Estavam os dois amigos bebendo em um tradicional bar da cidade, numa tarde de sábado ensolarada e quente. Eventualmente sentava à mesa algum amigo, conversava um pouco, saía, e assim as horas passavam.
Era um programa rotineiro, o que não significa que fosse entediante, ao contrário. Afinal, à medida que o teor alcoólico aumentava, sempre havia a possibilidade de surgirem novas emoções, condicionadas à disposição ou ao humor dos dois.
E foi o que aconteceu naquele dia. A tarde já estava avançada, o nível de embriaguez idem, os assuntos sérios já tinham acabado há muito tempo, enfim, o risco de algum curto-circuito aumentava perigosamente a cada nova rodada de bebida. Conversa vai, conversa vem e, em uma das inúmeras vezes em que o garçom foi chamado à mesa para servi-los, um dos amigos, logicamente o mais “animado”, chamou sua atenção acerca de alguma coisa que o havia desagradado.
Claro que o tom usado não foi nada gentil. O garçom, no final da longa jornada de trabalho, cansado e impaciente com o jeito nada calmo e já conhecido do cliente e sentindo-se injustiçado, alterou a voz, o que foi o bastante para desencadear uma reação agressiva do frequentador “enrosco”.
Pronto. A confusão estava armada. Começou o empurra-empurra de cadeiras, o cliente mais exaltado se levantando e o outro tentando segurá-lo, o garçom se aprumando para reagir aos ataques físicos que aparentemente não tardariam… enfim, o ambiente bélico estava incontrolável.
O amigo mais calmo e já acostumado aos arroubos de valentia do parceiro chegou a oferecer dinheiro ao garçom para dar fim à briga. Em vão. Este, indignado e raivoso, nem se deu ao trabalho de considerar a proposta.
Estava pronto para o que desse e viesse. Mesmo que isso causasse sua demissão. Era uma questão de honra. Se fosse a primeira vez, tudo bem.
Mas não, já estava cansado de ser tratado daquele jeito. Todos os sábados a mesma coisa.
Porém, após vários minutos de confusão, com direito a aplausos e gritaria de outros frequentadores, ironicamente, a briga terminou da maneira mais inusitada possível. Num dos rompantes verbais do brigão, ao se preparar com mais ênfase para proferir seus infindáveis impropérios, eis que, inesperadamente, algo pulou de sua boca e foi parar sabe-se lá onde. Ele, mais do que depressa, pôs a mão na boca para escondê-la e gritou, tão alto quanto sua vergonha permitiu: “Meus caninos!”

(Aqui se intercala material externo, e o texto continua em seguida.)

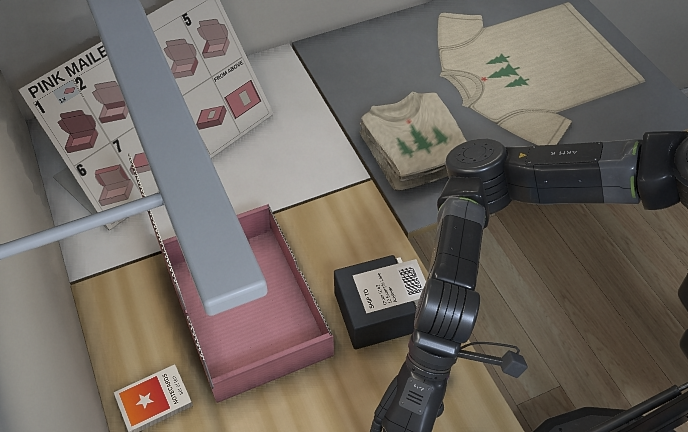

Resultado: o amigo, instantaneamente lúcido e solidário com a situação de extrema fragilidade e exposição que havia se instalado, não pestanejou: partiu com carga total para cima do garçom, oferecendo-lhe o triplo do que havia oferecido para acabar com a briga, dessa vez para procurar os caninos do coitado do amigo, já sentado numa das poucas cadeiras intactas, prostrado e derrotado, não pelo garçom, mas pelos próprios dentes. Ou seja, estava há tempos dormindo com o inimigo, na sua santa inocência.
Enfim, depois de muita procura, durante a qual o amigo fiel obrigou-se a, solidariamente, ficar de quatro por vários e vários minutos, tentando em vão disfarçar o constrangimento e, o pior, à mercê dos olhares curiosos e dos gracejos indiscretos dos outros clientes, eis que, finalmente, os caninos foram encontrados. E por quem? Ninguém mais, ninguém menos do que o garçom! Precisava ser logo ele? Tinha que sofrer mais essa humilhação? O destino precisava ser mais irônico?
Bem, caninos encontrados, pagamento efetuado (merecidamente, claro), os dois amigos, assolados pela situação vexatória que aquele fim de tarde de sábado lhes proporcionou, foram embora, cada um para sua casa, tratar da ressaca que estava por vir. Mais moral do que física, diga-se de passagem.
Restava, para o sábado seguinte, encontrar outro bar para beber. Aquele de sempre ficaria suspenso por um bom tempo. Justificadamente.